Europe Jacques Delors

Basé à Bruxelles, Europe Jacques Delors (EJD) est le plus récent des think tanks inspirés par la vision politique et institutionnelle du premier président de la Commission européenne. Créé en 2020, il est centré sur les questions d’environnement et de verdissement de l’économie, notamment en matière d’alimentation. Ses travaux se déclinent plus précisément autour de quatre thèmes : finance verte ; protection et gouvernance de l’océan ; verdissement de l’agroalimentaire ; politiques commerciales. L’équipe permanente est constituée de treize personnes auxquelles sont associés huit chercheurs.

EJD a publié ces derniers mois plusieurs policy briefs, réalisant des bilans des politiques mises en œuvre par la précédente Commission et formulant des recommandations pour l’actuelle équipe. Le plus récent, sorti en octobre 2024, analyse les recours de la Commission européenne aux instruments commerciaux comme leviers de transition écologique, sur la période 2019-2024 (figure). Il pointe en particulier les écarts entre les ambitions affichées et les résultats obtenus, en matière de politique agroalimentaire. Par exemple, le souhait d’imposer les standards européens aux importations, via des clauses miroirs, ne s’est jusqu’à présent concrétisé qu’à la marge (mise en œuvre repoussée, modalités d’application non publiées, intégration très progressive dans les accords commerciaux, etc.).

Synthèse des principales mesures commerciales prises par la Commission dans le cadre du Green DealSource : Europe Jacques Delors

L’écart est encore plus marqué dans le domaine des politiques agricoles. Dans une étude de juillet 2024, EJB met en évidence le recul de la Commission dans l’atteinte de plusieurs objectifs ambitieux de la stratégie « De la fourche à la fourchette ». Les retards dans l’application voire l’abandon de certaines mesures (Cadre pour des systèmes alimentaires durables, règlement SUR relatifs aux pesticides, etc.) sont liés à l’apparition de divergences entre la DG Santé et la DG Agri, entre la Commission et les États membres, au blocage législatif qui en a résulté, mais aussi à l’instabilité géopolitique et à l’opposition des agriculteurs (figure). Adopté en réponse aux mouvements agricoles de janvier 2024, le « paquet de simplification de la PAC » est selon EJD revenu sur la conditionnalité renforcée de la PAC, sans pour autant réduire la charge administrative des agriculteurs.

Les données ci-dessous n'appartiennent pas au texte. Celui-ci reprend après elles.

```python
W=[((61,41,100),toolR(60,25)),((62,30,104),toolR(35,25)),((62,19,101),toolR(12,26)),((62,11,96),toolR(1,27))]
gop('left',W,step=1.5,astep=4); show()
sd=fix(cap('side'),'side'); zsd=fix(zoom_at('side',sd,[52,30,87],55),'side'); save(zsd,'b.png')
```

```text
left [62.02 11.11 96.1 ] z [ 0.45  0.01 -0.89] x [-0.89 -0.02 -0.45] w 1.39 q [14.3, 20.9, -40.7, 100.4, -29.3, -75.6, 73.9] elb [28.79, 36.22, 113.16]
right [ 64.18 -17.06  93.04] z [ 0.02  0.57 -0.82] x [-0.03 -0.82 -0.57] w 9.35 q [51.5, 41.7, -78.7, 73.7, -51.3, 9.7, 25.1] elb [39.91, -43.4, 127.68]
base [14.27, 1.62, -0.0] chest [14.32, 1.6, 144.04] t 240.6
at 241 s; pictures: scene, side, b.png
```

Rappel des événements ayant pesé sur l’atteinte des objectifs de la stratégie « de la fourche à la fourchette »
Source : Europe Jacques Delors

Plus récemment, le think tank a publié quatre articles de blog, dans le cadre d’une série consacrée à l’agriculture régénératrice. Il s’agit d’illustrer, par des témoignages, les leviers et les freins à l’adoption de pratiques agricoles visant à améliorer la santé des sols et la gestion de l’eau, à réduire les émissions de gaz à effet de serre et à augmenter la biodiversité. EJD présente notamment les moyens mis en œuvre par One Planet Business for Biodiversity (initiative internationale et intersectorielle à laquelle participent notamment McCain, Danone ou L’Oréal), pour faciliter l’adoption de pratiques vertueuses par les agriculteurs. Pour ce faire, cette alliance préconise une rémunération des agriculteurs basée sur les résultats (amélioration de la qualité des sols ou de la biodiversité) et développe des outils financiers pour couvrir les coûts initiaux de transition.